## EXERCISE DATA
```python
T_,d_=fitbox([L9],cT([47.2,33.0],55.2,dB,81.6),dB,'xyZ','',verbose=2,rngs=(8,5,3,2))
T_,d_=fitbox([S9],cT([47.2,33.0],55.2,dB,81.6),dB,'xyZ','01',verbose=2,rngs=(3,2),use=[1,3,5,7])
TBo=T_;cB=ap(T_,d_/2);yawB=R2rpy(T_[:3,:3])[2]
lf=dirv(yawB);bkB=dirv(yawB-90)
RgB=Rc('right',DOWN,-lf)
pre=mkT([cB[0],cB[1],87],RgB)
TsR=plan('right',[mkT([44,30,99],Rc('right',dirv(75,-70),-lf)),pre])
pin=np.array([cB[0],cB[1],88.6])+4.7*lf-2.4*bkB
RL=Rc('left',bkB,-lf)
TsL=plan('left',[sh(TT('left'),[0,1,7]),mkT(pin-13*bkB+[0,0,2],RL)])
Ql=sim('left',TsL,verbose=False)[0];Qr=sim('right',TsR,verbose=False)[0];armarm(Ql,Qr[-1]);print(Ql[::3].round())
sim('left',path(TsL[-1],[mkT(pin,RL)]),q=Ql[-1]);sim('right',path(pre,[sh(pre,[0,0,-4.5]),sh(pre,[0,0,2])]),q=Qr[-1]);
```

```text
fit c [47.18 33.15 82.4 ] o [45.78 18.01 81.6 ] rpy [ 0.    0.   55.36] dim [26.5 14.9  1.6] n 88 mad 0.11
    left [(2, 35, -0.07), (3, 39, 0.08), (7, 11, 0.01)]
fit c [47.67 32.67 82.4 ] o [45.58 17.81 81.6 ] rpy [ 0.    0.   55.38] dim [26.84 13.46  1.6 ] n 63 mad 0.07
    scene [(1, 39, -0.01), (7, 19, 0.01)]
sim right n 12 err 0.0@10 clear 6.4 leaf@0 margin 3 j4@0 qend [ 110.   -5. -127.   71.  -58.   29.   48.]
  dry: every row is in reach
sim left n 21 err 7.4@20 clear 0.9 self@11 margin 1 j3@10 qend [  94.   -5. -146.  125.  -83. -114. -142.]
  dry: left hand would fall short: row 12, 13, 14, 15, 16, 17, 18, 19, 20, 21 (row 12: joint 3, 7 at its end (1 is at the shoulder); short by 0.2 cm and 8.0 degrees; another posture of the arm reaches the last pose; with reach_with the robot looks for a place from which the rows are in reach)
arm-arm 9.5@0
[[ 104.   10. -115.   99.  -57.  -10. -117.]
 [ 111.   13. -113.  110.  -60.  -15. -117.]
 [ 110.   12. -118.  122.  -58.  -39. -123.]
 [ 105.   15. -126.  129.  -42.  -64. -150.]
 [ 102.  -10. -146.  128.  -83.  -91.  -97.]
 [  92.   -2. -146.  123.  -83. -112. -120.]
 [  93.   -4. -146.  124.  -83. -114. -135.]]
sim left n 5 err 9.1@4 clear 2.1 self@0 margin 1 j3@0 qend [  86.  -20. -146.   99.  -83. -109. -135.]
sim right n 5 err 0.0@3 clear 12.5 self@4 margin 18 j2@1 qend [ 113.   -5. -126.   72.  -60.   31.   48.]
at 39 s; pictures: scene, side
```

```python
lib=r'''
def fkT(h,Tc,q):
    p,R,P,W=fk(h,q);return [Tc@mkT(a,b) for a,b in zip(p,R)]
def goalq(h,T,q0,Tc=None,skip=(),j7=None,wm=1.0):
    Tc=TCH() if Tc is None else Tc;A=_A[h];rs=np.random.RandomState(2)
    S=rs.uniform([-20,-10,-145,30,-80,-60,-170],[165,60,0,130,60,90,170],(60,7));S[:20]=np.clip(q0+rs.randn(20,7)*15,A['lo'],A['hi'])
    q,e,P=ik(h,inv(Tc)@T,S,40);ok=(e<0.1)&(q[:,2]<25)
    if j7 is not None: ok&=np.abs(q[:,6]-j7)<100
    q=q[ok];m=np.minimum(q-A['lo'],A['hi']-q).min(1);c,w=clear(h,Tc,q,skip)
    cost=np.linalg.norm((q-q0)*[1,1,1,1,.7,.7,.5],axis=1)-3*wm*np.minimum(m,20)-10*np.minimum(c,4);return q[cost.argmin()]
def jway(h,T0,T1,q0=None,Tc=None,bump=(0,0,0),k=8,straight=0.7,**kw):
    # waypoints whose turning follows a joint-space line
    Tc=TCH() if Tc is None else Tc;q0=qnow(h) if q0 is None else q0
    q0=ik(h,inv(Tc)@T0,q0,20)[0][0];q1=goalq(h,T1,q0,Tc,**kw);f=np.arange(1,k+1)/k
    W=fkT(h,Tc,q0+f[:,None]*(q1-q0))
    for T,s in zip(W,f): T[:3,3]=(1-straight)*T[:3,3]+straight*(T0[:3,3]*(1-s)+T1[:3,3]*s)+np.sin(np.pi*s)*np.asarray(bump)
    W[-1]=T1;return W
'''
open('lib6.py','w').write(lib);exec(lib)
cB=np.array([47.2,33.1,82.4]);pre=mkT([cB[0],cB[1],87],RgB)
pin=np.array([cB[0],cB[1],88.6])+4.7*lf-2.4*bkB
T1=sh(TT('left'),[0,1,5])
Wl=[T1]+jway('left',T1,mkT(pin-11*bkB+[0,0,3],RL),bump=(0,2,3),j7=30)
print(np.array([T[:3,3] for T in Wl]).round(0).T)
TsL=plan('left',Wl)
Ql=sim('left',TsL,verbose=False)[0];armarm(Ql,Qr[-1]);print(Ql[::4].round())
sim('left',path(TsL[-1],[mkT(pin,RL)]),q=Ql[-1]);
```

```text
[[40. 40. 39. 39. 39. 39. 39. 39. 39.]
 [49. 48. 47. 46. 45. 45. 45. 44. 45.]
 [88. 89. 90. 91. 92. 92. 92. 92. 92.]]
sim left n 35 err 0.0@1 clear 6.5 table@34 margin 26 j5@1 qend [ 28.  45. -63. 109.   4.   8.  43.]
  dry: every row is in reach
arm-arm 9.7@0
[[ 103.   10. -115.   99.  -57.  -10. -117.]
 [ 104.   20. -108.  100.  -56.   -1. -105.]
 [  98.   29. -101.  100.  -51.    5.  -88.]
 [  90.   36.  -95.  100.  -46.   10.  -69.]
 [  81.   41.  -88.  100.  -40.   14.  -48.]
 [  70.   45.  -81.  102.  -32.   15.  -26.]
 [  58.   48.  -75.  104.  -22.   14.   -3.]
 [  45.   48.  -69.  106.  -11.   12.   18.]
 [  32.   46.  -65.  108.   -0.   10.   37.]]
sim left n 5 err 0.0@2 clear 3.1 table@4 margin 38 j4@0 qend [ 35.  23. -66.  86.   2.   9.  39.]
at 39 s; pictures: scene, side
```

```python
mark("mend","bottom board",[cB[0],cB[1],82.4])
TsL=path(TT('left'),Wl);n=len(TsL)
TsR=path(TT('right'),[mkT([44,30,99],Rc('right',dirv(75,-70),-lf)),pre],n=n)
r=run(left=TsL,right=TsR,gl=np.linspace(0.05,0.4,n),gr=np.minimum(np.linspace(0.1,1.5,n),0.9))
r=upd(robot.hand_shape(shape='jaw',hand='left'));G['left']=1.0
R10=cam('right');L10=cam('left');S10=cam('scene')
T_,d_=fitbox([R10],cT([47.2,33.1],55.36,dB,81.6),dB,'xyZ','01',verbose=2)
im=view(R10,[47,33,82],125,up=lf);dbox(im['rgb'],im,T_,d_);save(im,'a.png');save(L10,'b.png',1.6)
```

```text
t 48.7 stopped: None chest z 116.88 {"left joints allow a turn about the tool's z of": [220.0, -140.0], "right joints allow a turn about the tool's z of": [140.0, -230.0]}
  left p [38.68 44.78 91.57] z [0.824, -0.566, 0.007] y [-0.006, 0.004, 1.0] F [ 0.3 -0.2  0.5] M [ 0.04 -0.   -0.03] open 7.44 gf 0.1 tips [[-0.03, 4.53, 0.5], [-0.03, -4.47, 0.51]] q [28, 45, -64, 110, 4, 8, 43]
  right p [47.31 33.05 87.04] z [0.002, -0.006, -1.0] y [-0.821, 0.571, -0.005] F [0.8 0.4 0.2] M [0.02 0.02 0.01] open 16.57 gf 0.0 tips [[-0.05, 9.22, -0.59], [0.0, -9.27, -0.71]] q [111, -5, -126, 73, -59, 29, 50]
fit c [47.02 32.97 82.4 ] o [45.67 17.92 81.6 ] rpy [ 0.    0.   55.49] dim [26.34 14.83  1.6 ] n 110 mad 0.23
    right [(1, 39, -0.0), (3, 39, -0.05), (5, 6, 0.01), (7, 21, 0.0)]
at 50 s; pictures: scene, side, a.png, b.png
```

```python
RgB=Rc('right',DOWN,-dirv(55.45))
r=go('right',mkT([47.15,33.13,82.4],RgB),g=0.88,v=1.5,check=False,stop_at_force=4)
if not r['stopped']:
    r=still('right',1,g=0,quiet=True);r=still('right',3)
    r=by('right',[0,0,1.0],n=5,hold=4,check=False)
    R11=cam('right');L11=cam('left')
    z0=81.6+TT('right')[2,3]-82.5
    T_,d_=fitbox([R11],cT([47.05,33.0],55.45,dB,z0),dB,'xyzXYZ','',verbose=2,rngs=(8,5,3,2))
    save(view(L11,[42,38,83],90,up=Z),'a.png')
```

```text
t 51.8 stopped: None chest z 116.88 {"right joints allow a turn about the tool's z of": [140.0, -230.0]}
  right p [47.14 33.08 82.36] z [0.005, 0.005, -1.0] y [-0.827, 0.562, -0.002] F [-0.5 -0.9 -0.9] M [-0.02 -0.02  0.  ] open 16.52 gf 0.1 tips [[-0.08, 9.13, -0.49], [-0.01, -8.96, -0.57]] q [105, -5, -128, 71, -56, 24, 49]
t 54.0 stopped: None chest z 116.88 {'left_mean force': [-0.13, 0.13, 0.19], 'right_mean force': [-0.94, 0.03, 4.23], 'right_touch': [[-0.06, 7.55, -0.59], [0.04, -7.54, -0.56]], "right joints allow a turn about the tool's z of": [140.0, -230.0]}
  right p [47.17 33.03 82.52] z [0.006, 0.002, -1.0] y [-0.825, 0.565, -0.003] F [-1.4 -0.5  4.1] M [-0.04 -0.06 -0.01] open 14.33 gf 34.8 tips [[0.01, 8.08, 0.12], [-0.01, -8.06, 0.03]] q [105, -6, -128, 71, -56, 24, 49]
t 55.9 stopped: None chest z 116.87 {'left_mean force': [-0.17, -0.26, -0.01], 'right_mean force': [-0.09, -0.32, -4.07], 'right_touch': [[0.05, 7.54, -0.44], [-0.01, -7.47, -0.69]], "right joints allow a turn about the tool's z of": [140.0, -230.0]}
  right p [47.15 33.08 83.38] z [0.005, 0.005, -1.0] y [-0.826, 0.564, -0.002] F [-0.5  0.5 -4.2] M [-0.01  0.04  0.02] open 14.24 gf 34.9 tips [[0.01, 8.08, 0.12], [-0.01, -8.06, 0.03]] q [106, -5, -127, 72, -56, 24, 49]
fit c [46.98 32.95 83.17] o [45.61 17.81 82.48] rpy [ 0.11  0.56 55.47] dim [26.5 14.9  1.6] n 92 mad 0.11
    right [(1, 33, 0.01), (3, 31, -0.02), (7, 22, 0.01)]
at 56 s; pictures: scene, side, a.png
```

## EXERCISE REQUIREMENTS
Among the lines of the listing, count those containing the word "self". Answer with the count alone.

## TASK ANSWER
3